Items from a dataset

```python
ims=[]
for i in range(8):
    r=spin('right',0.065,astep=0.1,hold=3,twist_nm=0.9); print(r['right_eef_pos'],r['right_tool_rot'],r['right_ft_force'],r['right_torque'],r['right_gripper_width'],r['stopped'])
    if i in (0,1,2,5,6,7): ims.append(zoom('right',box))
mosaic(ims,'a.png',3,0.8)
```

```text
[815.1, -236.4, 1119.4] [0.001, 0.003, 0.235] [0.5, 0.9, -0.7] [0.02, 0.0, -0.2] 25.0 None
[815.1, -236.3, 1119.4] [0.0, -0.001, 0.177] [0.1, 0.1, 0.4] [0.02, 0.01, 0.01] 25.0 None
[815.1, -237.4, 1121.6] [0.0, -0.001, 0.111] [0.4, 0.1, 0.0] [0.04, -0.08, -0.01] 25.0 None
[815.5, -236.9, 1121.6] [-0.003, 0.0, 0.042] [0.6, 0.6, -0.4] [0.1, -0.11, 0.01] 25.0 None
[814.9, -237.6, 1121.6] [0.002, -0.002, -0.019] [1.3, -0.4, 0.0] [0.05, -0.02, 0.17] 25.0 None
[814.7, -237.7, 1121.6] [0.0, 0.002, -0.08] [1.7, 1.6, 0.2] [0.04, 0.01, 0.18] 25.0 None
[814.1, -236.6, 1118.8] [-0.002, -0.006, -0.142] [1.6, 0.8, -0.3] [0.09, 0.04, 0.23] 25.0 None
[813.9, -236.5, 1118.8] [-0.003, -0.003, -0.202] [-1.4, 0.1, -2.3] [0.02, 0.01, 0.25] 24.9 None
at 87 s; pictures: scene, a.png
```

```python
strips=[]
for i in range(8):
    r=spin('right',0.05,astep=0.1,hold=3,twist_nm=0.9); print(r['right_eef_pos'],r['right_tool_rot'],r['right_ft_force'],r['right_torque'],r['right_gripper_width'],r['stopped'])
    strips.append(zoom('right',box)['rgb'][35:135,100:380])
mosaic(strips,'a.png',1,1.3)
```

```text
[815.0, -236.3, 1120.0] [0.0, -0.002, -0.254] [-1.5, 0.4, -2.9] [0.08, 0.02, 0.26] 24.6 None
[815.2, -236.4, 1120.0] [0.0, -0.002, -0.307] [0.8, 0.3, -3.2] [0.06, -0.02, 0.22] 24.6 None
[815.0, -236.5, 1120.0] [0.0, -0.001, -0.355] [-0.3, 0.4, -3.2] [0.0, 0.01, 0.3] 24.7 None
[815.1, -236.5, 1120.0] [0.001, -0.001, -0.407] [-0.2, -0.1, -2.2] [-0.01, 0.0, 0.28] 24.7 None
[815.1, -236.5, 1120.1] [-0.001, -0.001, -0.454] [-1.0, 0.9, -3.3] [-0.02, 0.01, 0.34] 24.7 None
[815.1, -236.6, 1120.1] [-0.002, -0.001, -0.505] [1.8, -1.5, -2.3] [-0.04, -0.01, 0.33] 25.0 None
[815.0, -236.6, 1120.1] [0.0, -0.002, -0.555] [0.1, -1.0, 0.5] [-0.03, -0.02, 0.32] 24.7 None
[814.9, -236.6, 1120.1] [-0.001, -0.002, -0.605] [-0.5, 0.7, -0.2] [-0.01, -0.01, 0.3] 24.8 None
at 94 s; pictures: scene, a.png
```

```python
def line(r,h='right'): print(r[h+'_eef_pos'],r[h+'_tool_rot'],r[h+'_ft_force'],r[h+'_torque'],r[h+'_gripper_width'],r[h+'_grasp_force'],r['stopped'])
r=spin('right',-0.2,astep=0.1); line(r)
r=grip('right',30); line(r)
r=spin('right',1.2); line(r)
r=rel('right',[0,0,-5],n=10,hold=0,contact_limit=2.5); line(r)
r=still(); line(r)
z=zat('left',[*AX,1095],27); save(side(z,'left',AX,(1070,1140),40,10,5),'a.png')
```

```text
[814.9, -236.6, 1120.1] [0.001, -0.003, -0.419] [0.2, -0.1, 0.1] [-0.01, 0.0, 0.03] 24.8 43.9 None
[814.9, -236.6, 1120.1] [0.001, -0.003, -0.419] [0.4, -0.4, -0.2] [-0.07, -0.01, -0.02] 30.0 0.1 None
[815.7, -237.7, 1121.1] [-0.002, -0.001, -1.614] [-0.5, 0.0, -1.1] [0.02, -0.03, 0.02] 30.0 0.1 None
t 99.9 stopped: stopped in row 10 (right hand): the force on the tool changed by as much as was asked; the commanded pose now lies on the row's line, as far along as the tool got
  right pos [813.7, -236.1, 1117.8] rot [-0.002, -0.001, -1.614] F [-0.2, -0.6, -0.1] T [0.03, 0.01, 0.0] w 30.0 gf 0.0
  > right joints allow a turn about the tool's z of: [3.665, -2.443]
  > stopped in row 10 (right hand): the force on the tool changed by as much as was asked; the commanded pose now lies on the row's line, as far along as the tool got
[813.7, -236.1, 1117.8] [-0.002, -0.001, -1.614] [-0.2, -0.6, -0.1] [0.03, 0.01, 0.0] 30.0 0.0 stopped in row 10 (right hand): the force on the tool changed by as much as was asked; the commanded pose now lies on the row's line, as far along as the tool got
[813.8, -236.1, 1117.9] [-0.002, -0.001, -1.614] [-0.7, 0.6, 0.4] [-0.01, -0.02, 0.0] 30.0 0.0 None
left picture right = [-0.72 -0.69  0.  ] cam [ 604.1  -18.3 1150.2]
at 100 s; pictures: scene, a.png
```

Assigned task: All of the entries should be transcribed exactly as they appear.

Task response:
```python
ims=[]
for i in range(8):
    r=spin('right',0.065,astep=0.1,hold=3,twist_nm=0.9); print(r['right_eef_pos'],r['right_tool_rot'],r['right_ft_force'],r['right_torque'],r['right_gripper_width'],r['stopped'])
    if i in (0,1,2,5,6,7): ims.append(zoom('right',box))
mosaic(ims,'a.png',3,0.8)
```

```text
[815.1, -236.4, 1119.4] [0.001, 0.003, 0.235] [0.5, 0.9, -0.7] [0.02, 0.0, -0.2] 25.0 None
[815.1, -236.3, 1119.4] [0.0, -0.001, 0.177] [0.1, 0.1, 0.4] [0.02, 0.01, 0.01] 25.0 None
[815.1, -237.4, 1121.6] [0.0, -0.001, 0.111] [0.4, 0.1, 0.0] [0.04, -0.08, -0.01] 25.0 None
[815.5, -236.9, 1121.6] [-0.003, 0.0, 0.042] [0.6, 0.6, -0.4] [0.1, -0.11, 0.01] 25.0 None
[814.9, -237.6, 1121.6] [0.002, -0.002, -0.019] [1.3, -0.4, 0.0] [0.05, -0.02, 0.17] 25.0 None
[814.7, -237.7, 1121.6] [0.0, 0.002, -0.08] [1.7, 1.6, 0.2] [0.04, 0.01, 0.18] 25.0 None
[814.1, -236.6, 1118.8] [-0.002, -0.006, -0.142] [1.6, 0.8, -0.3] [0.09, 0.04, 0.23] 25.0 None
[813.9, -236.5, 1118.8] [-0.003, -0.003, -0.202] [-1.4, 0.1, -2.3] [0.02, 0.01, 0.25] 24.9 None
at 87 s; pictures: scene, a.png
```

```python
strips=[]
for i in range(8):
    r=spin('right',0.05,astep=0.1,hold=3,twist_nm=0.9); print(r['right_eef_pos'],r['right_tool_rot'],r['right_ft_force'],r['right_torque'],r['right_gripper_width'],r['stopped'])
    strips.append(zoom('right',box)['rgb'][35:135,100:380])
mosaic(strips,'a.png',1,1.3)
```

```text
[815.0, -236.3, 1120.0] [0.0, -0.002, -0.254] [-1.5, 0.4, -2.9] [0.08, 0.02, 0.26] 24.6 None
[815.2, -236.4, 1120.0] [0.0, -0.002, -0.307] [0.8, 0.3, -3.2] [0.06, -0.02, 0.22] 24.6 None
[815.0, -236.5, 1120.0] [0.0, -0.001, -0.355] [-0.3, 0.4, -3.2] [0.0, 0.01, 0.3] 24.7 None
[815.1, -236.5, 1120.0] [0.001, -0.001, -0.407] [-0.2, -0.1, -2.2] [-0.01, 0.0, 0.28] 24.7 None
[815.1, -236.5, 1120.1] [-0.001, -0.001, -0.454] [-1.0, 0.9, -3.3] [-0.02, 0.01, 0.34] 24.7 None
[815.1, -236.6, 1120.1] [-0.002, -0.001, -0.505] [1.8, -1.5, -2.3] [-0.04, -0.01, 0.33] 25.0 None
[815.0, -236.6, 1120.1] [0.0, -0.002, -0.555] [0.1, -1.0, 0.5] [-0.03, -0.02, 0.32] 24.7 None
[814.9, -236.6, 1120.1] [-0.001, -0.002, -0.605] [-0.5, 0.7, -0.2] [-0.01, -0.01, 0.3] 24.8 None
at 94 s; pictures: scene, a.png
```

```python
def line(r,h='right'): print(r[h+'_eef_pos'],r[h+'_tool_rot'],r[h+'_ft_force'],r[h+'_torque'],r[h+'_gripper_width'],r[h+'_grasp_force'],r['stopped'])
r=spin('right',-0.2,astep=0.1); line(r)
r=grip('right',30); line(r)
r=spin('right',1.2); line(r)
r=rel('right',[0,0,-5],n=10,hold=0,contact_limit=2.5); line(r)
r=still(); line(r)
z=zat('left',[*AX,1095],27); save(side(z,'left',AX,(1070,1140),40,10,5),'a.png')
```

```text
[814.9, -236.6, 1120.1] [0.001, -0.003, -0.419] [0.2, -0.1, 0.1] [-0.01, 0.0, 0.03] 24.8 43.9 None
[814.9, -236.6, 1120.1] [0.001, -0.003, -0.419] [0.4, -0.4, -0.2] [-0.07, -0.01, -0.02] 30.0 0.1 None
[815.7, -237.7, 1121.1] [-0.002, -0.001, -1.614] [-0.5, 0.0, -1.1] [0.02, -0.03, 0.02] 30.0 0.1 None
t 99.9 stopped: stopped in row 10 (right hand): the force on the tool changed by as much as was asked; the commanded pose now lies on the row's line, as far along as the tool got
  right pos [813.7, -236.1, 1117.8] rot [-0.002, -0.001, -1.614] F [-0.2, -0.6, -0.1] T [0.03, 0.01, 0.0] w 30.0 gf 0.0
  > right joints allow a turn about the tool's z of: [3.665, -2.443]
  > stopped in row 10 (right hand): the force on the tool changed by as much as was asked; the commanded pose now lies on the row's line, as far along as the tool got
[813.7, -236.1, 1117.8] [-0.002, -0.001, -1.614] [-0.2, -0.6, -0.1] [0.03, 0.01, 0.0] 30.0 0.0 stopped in row 10 (right hand): the force on the tool changed by as much as was asked; the commanded pose now lies on the row's line, as far along as the tool got
[813.8, -236.1, 1117.9] [-0.002, -0.001, -1.614] [-0.7, 0.6, 0.4] [-0.01, -0.02, 0.0] 30.0 0.0 None
left picture right = [-0.72 -0.69  0.  ] cam [ 604.1  -18.3 1150.2]
at 100 s; pictures: scene, a.png
```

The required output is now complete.